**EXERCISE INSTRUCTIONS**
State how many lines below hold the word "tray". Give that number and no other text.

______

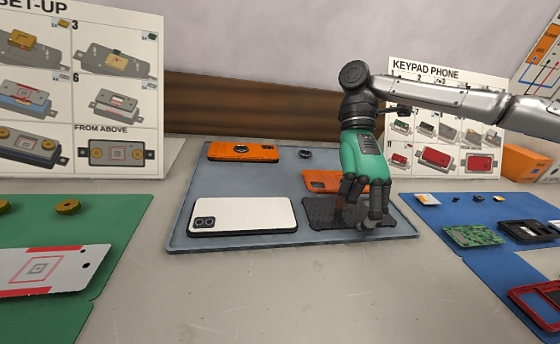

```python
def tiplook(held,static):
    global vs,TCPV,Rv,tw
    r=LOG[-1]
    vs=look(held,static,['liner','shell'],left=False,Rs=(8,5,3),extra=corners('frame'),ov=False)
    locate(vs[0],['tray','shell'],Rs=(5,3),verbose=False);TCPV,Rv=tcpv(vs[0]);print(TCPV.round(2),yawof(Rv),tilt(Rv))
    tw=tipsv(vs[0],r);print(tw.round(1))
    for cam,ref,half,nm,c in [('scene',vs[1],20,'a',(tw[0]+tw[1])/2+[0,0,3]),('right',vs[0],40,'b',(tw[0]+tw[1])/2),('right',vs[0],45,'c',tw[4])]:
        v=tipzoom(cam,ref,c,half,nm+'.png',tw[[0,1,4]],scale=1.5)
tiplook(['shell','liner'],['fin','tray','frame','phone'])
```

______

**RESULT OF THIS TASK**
2